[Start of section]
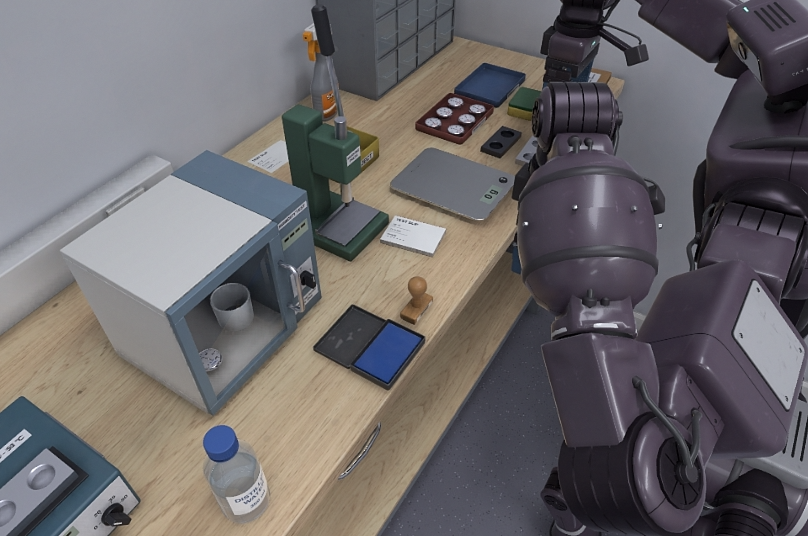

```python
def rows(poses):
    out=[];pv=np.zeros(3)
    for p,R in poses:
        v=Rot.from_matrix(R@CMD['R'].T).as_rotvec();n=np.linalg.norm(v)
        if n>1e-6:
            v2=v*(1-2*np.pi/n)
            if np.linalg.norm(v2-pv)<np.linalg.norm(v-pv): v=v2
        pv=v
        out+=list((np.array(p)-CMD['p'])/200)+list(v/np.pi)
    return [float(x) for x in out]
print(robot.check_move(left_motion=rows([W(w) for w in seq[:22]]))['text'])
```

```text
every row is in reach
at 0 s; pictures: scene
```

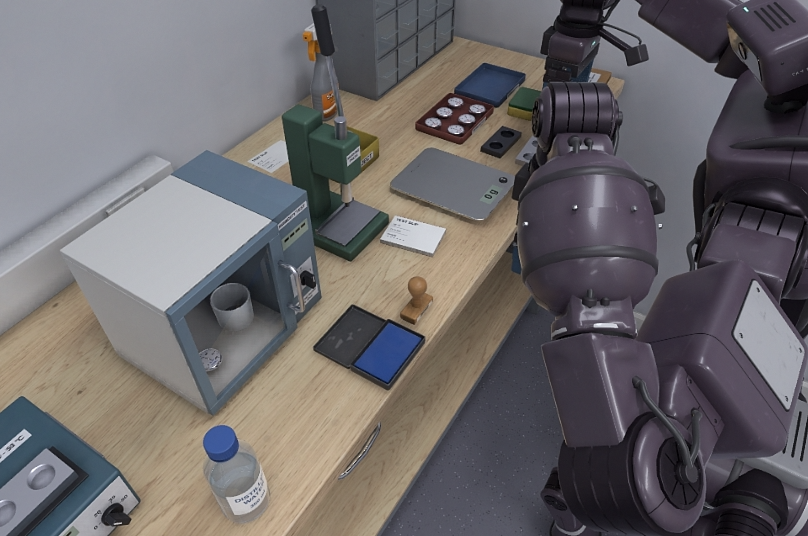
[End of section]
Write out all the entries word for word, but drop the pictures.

```python
def rows(poses):
    out=[];pv=np.zeros(3)
    for p,R in poses:
        v=Rot.from_matrix(R@CMD['R'].T).as_rotvec();n=np.linalg.norm(v)
        if n>1e-6:
            v2=v*(1-2*np.pi/n)
            if np.linalg.norm(v2-pv)<np.linalg.norm(v-pv): v=v2
        pv=v
        out+=list((np.array(p)-CMD['p'])/200)+list(v/np.pi)
    return [float(x) for x in out]
print(robot.check_move(left_motion=rows([W(w) for w in seq[:22]]))['text'])
```

```text
every row is in reach
at 0 s; pictures: scene
```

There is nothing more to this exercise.